Look around carefully when visiting your intended supplier. The birds should be kept in clean, spacious conditions. Do they look healthy – alert and bright-eyed? Be wary if any chickens are hunched and miserable, as this is a sign of sickness.
The supplier should be happy to give advice, and to take back any birds that prove unhealthy after a few days. Be prepared to wait for a popular breed or hybrid to become available – short-cuts can lead to sickly chickens!
Keep the chickens’ transfer to their new home as calm as possible. Make sure they travel comfortably and don’t get overheated. Have everything ready, and shut them into their house for a few hours so they can settle down quietly (don’t forget to provide food and water).
9. How to care for your chickens
Let your chickens out each morning, give them food and water, and check they are all in good health.
Keep an eye on the drinker in very hot or freezing weather. A laying hen needs about 500ml a day. In the evening, collect eggs, clear away food and shut the chickens into their house – they don’t eat or drink when roosting.
Chickens go to roost at dusk. This could be mid-afternoon in winter or late at night in high summer. If you are unable to be at home to shut them into their house, it’s worth installing an automatic door closer to keep them safe from predators.
Clean out the coop at least once a week. Remove bedding and scrape out droppings. Put down fresh bedding. In fine weather give the house an occasional scrub with poultry disinfectant. When cleaning the house, check for any evidence of red mite (little heaps of grey dust around the ends of the perches and small grey or red mites hidden beneath them). This parasite can debilitate or kill chickens, so act quickly at the first sign of them. See How to Spot Red Mite for more guidance.

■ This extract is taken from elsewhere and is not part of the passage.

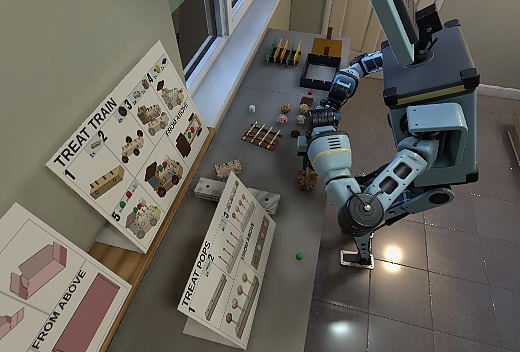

Green algae is poisonous to chickens, so keep the drinker clean – and give the feeder a regular wash too.
A small fixed run will also need frequent cleaning and maintenance. Shift moveable runs as often as necessary. Keep ensuring everything remains weather and predator-proof. Are there any signs of tunnelling or gnawing around the house or run? Deal with repairs quickly, before they become a problem.

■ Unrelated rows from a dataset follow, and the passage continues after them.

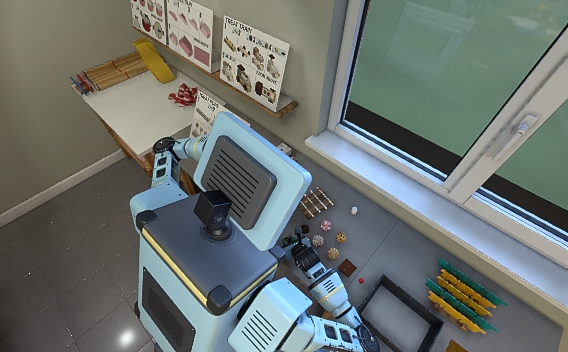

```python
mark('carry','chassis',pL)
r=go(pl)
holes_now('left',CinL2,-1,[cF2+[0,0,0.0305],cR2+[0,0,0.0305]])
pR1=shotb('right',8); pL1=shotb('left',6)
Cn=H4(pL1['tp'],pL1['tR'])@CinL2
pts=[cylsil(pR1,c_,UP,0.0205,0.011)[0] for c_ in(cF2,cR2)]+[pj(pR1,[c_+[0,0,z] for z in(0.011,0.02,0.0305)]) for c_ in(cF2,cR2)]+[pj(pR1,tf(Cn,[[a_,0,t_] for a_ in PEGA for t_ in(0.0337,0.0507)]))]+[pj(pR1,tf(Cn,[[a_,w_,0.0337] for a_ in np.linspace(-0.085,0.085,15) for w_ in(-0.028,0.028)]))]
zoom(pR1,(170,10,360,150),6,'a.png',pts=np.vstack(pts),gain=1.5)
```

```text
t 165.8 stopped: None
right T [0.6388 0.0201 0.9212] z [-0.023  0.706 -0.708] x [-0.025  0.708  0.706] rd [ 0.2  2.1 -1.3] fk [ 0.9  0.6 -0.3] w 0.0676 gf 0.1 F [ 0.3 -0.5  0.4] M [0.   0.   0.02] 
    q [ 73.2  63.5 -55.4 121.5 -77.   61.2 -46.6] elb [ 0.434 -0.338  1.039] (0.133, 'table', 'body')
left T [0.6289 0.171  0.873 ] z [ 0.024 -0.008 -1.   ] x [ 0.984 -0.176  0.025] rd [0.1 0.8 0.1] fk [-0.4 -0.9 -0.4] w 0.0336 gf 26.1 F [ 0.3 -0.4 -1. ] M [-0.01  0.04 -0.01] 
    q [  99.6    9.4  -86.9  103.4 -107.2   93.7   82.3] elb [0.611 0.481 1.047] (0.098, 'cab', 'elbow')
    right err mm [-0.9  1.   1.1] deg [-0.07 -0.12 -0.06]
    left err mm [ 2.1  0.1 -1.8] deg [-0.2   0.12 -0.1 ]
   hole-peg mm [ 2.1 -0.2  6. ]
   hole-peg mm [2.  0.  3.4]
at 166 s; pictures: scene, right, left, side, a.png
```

It’s important to establish a worming regime. (Flubenvet has no egg withdrawal period if given according to the instructions) and to frequently check that every bird is healthy and free from parasites. Chickens are good at hiding illness, so it’s up to the owner to keep an eye on them. Get to know your chickens so you will quickly notice if anything is wrong.
10. Waiting for eggs
If your new chickens aren’t laying, don’t despair! Hens are usually sold at ‘point-of-lay,’ which means they are roughly the right age to produce eggs – but it depends on the time of year and when they were hatched. Pure-breeds are unlikely to start laying in winter, so if you buy young hens in autumn it may be early spring before you see an egg.
Some young Point of Lay hens
Your hens will give you eggs for about a year, then stop while they go through their first annual moult. Egg-laying starts again when they have re-feathered, although pure-breeds usually moult in autumn and some may not lay again until the following spring.

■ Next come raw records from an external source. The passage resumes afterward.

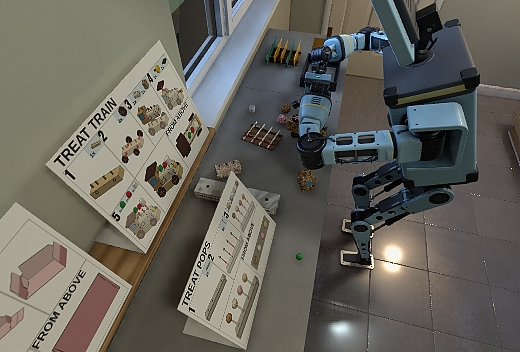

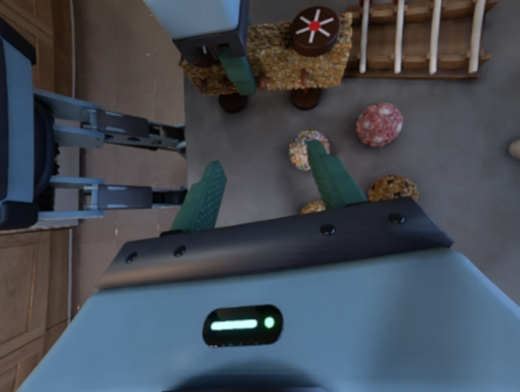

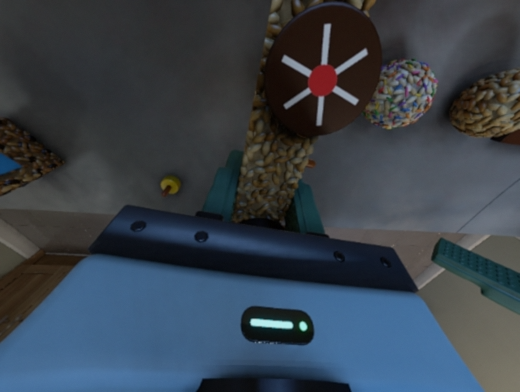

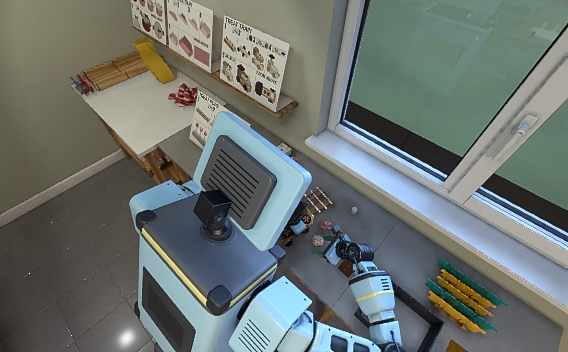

A hen’s first eggs are small, and there may be oddities until her system settles down. Once she is into her laying stride, eggs become larger and more regular until she moults. When she starts laying again, the eggs are usually a little larger than before.
This overview of chicken-keeping is designed to help you get started on this fascinating hobby. There is a wealth of information available, both on-line and in print. The more you learn – the more you will want to know!